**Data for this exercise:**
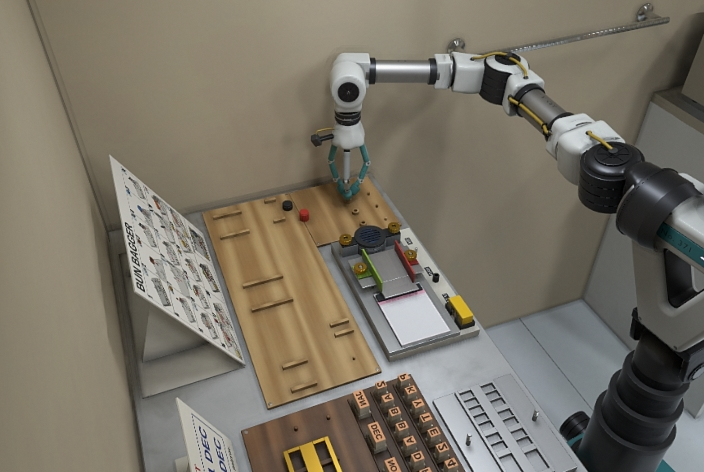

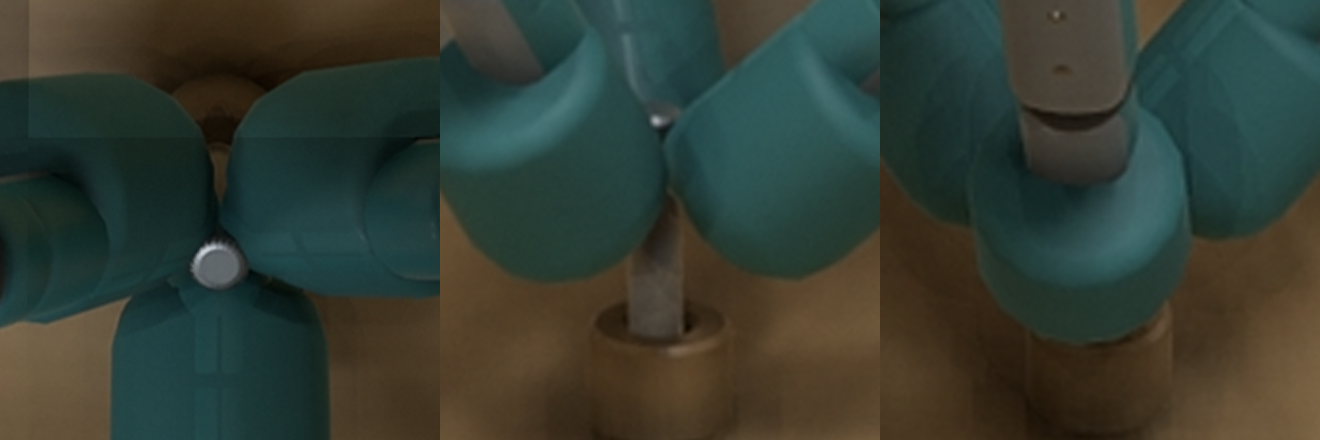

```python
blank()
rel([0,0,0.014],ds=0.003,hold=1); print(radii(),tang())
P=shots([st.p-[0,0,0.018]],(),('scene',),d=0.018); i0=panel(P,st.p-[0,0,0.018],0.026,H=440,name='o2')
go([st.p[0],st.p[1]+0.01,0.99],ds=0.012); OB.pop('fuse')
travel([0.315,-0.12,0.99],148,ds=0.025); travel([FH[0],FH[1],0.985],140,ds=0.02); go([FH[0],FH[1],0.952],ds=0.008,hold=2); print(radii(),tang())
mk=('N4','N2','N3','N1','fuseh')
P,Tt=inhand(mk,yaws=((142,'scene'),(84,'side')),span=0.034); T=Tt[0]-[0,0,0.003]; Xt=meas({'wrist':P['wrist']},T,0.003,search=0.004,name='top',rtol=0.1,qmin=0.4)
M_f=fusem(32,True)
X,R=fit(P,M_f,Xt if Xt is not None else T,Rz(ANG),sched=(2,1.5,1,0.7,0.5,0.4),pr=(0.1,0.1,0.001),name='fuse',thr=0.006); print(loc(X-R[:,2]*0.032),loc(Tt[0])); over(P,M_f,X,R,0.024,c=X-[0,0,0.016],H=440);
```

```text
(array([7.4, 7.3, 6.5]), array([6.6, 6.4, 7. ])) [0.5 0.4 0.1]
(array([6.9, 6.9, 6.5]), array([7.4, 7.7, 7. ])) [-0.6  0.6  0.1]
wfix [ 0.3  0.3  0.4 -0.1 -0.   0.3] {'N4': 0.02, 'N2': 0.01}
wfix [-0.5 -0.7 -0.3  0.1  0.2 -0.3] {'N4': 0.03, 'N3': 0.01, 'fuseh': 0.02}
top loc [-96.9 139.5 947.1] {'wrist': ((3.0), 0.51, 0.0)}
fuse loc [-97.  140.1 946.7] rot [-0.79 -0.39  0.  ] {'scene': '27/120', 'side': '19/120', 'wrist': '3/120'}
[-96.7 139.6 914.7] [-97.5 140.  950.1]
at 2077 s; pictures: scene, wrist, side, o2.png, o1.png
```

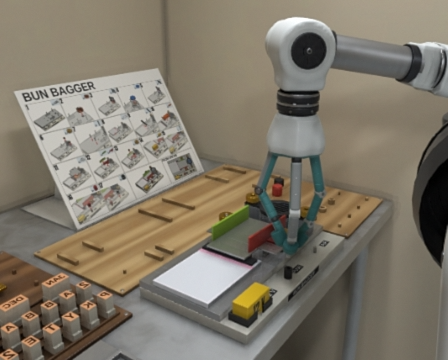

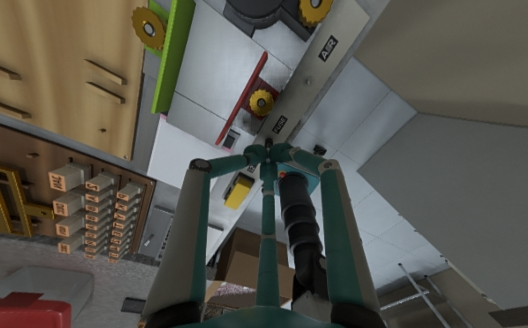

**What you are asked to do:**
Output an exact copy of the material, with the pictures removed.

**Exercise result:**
```python
blank()
rel([0,0,0.014],ds=0.003,hold=1); print(radii(),tang())
P=shots([st.p-[0,0,0.018]],(),('scene',),d=0.018); i0=panel(P,st.p-[0,0,0.018],0.026,H=440,name='o2')
go([st.p[0],st.p[1]+0.01,0.99],ds=0.012); OB.pop('fuse')
travel([0.315,-0.12,0.99],148,ds=0.025); travel([FH[0],FH[1],0.985],140,ds=0.02); go([FH[0],FH[1],0.952],ds=0.008,hold=2); print(radii(),tang())
mk=('N4','N2','N3','N1','fuseh')
P,Tt=inhand(mk,yaws=((142,'scene'),(84,'side')),span=0.034); T=Tt[0]-[0,0,0.003]; Xt=meas({'wrist':P['wrist']},T,0.003,search=0.004,name='top',rtol=0.1,qmin=0.4)
M_f=fusem(32,True)
X,R=fit(P,M_f,Xt if Xt is not None else T,Rz(ANG),sched=(2,1.5,1,0.7,0.5,0.4),pr=(0.1,0.1,0.001),name='fuse',thr=0.006); print(loc(X-R[:,2]*0.032),loc(Tt[0])); over(P,M_f,X,R,0.024,c=X-[0,0,0.016],H=440);
```

```text
(array([7.4, 7.3, 6.5]), array([6.6, 6.4, 7. ])) [0.5 0.4 0.1]
(array([6.9, 6.9, 6.5]), array([7.4, 7.7, 7. ])) [-0.6  0.6  0.1]
wfix [ 0.3  0.3  0.4 -0.1 -0.   0.3] {'N4': 0.02, 'N2': 0.01}
wfix [-0.5 -0.7 -0.3  0.1  0.2 -0.3] {'N4': 0.03, 'N3': 0.01, 'fuseh': 0.02}
top loc [-96.9 139.5 947.1] {'wrist': ((3.0), 0.51, 0.0)}
fuse loc [-97.  140.1 946.7] rot [-0.79 -0.39  0.  ] {'scene': '27/120', 'side': '19/120', 'wrist': '3/120'}
[-96.7 139.6 914.7] [-97.5 140.  950.1]
at 2077 s; pictures: scene, wrist, side, o2.png, o1.png
```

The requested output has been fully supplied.